Here’s some great news as we head into the summer market slump: We’ve got… amazing Set up to buy, with stocks rallying, economic data strong – and the S&P 500 (and many… High-yield closed-end funds) is still cheap.
These deals exist because of the media’s constant bleating about the recession. But this, of course, was so Totally wrong– I expect it to continue.
The key takeaway is that our buying opportunity in CEFs is as strong as it has been since this rally began in January – which is why five of the six CEF positions in our equity division Inside CEF The portfolio, which boasts an average return of 8.8% as I write this, is a buy.
Let’s talk about economic data because, of course, it has a direct impact on our buying chances in the summer, especially for CEFs, such as the 6.5%-payout. Adams Diversified Equity Fund (ADX), which we will detail below.
Latest data proves recession narrative wrong (again)
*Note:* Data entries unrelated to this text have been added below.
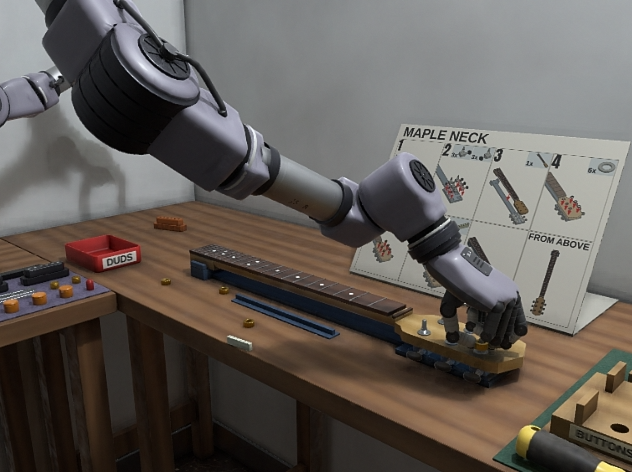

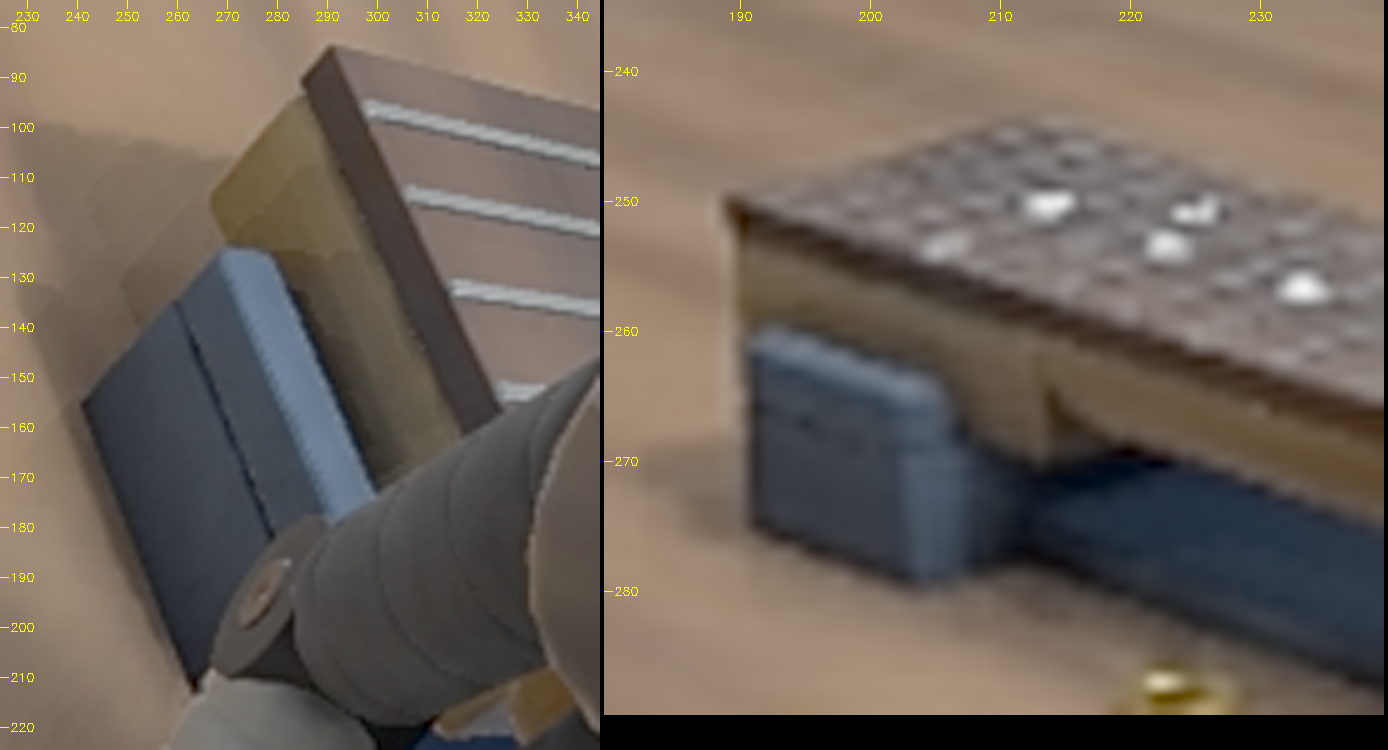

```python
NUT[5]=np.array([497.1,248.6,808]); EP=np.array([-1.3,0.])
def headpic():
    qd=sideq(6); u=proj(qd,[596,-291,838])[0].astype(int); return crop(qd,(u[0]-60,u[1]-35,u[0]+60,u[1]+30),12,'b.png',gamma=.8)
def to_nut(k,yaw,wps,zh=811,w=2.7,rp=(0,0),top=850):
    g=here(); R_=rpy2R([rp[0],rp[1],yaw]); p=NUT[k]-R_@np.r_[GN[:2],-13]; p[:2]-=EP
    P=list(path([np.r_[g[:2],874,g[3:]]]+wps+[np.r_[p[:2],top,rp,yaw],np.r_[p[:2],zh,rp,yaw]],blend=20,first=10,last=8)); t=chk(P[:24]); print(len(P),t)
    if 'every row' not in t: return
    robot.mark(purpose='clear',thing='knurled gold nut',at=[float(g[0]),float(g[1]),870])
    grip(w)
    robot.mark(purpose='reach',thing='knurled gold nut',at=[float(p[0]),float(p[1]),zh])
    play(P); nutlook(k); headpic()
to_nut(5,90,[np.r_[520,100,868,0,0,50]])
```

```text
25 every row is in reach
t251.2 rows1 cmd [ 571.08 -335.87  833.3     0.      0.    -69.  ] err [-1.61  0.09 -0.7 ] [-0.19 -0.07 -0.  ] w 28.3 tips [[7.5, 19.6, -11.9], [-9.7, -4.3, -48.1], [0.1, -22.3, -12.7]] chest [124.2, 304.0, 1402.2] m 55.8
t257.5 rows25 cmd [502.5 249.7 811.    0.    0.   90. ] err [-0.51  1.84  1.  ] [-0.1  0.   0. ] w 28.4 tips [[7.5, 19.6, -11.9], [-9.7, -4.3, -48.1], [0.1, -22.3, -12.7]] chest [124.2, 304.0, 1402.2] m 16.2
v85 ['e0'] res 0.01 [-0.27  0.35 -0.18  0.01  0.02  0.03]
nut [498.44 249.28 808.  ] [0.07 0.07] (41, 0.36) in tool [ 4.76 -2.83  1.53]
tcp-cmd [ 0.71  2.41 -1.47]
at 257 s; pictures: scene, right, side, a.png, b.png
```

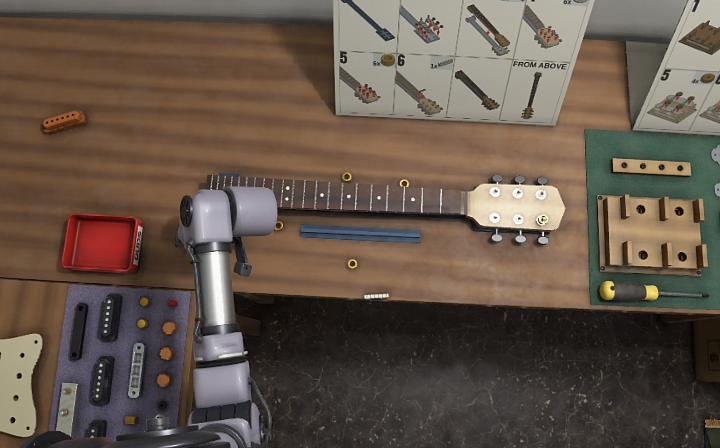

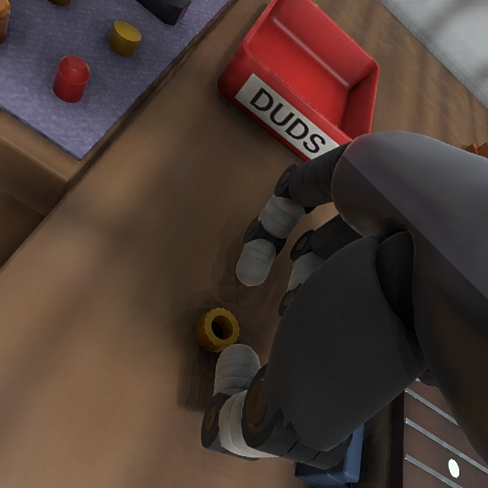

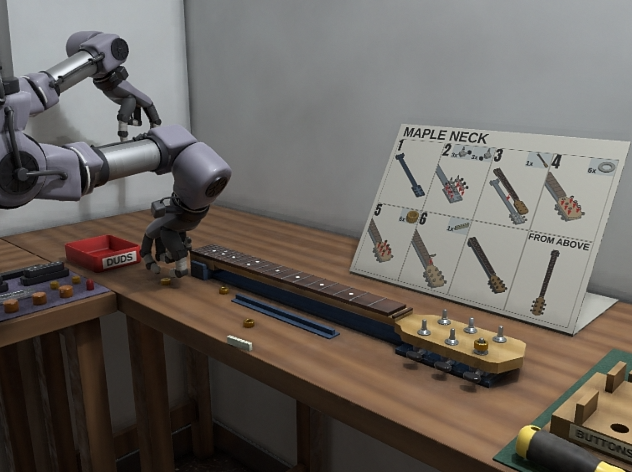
In May, durable goods orders rose 1.7% and new home sales rose 12.2%. Consumer confidence rose to 109.7 in June, the highest point in more than a year. Those are just three data points Bloomberg pointed out in a recent article titled: “Surprise, Doom Supporters! You’re Not in a Recession.” But they are far from the best or most important facts.
Year-on-year GDP growth accelerated in the most recent quarter. This is an important metric because we compare to 2022, and for the first time, it’s clear that the brief weakness in growth in the middle of last year was a hangover from COVID-19 — the world was adjusting to the post-pandemic reality.
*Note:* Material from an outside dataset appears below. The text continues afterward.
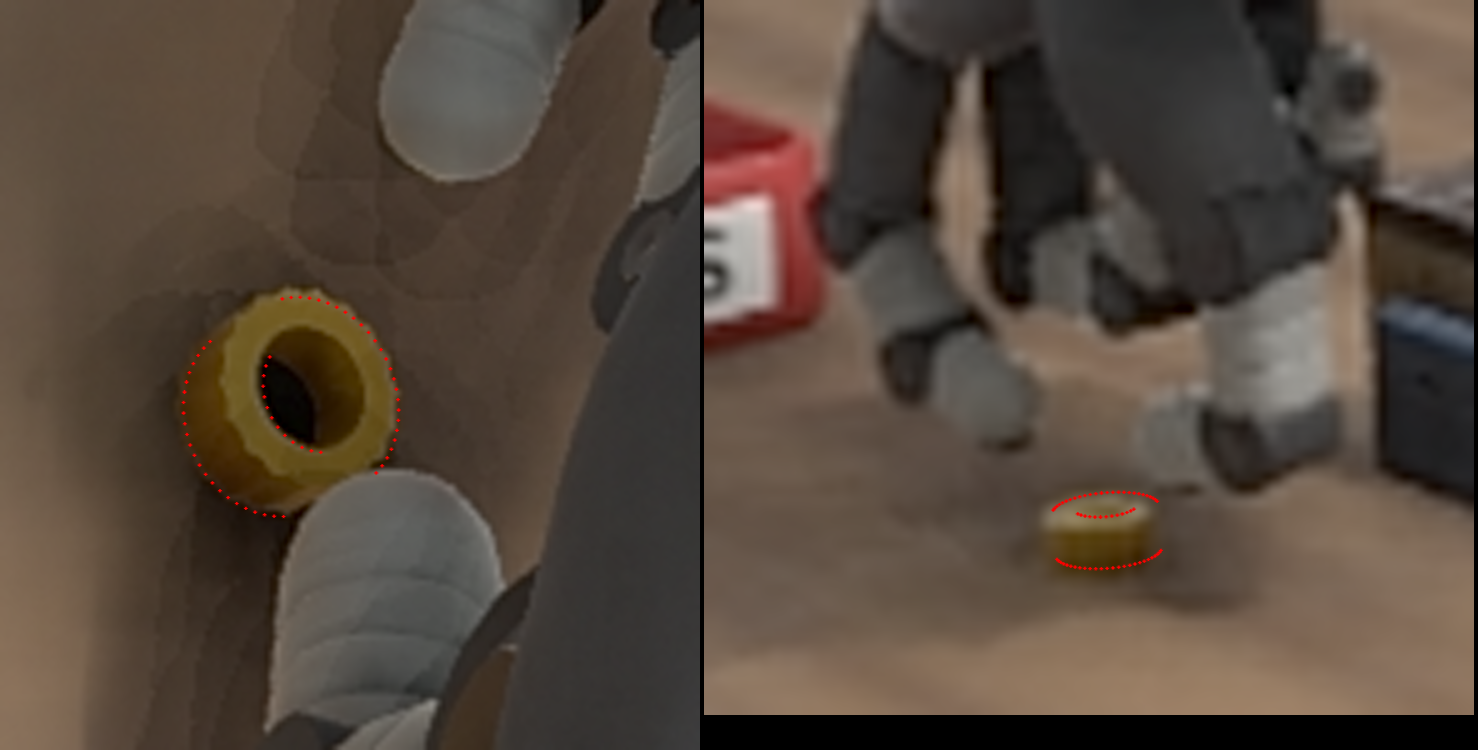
There’s more data to cheer investors: Home prices and sales beat expectations, showing Americans can afford higher interest rates and still buy homes. Durable goods, which tend to be more expensive, discreet purchases grew in May, while economists expected them to decline. This shows again that Americans can spend more than they need to, and they are happy to do so.
Hey ho! Finance, similar to Bloomberg, reported this with the headline: “Strong Economic Data Turns Recession Fears into Recession Suspicions” (not to be confused with the “American Economy Much Stronger Than Wall Street Thought” article published shortly after this article I am pleased To see them join the bandwagon—I had insisted for more than a year that the so-called stagnation hysteria was just that: hysteria, and the data said no such thing was in the cards.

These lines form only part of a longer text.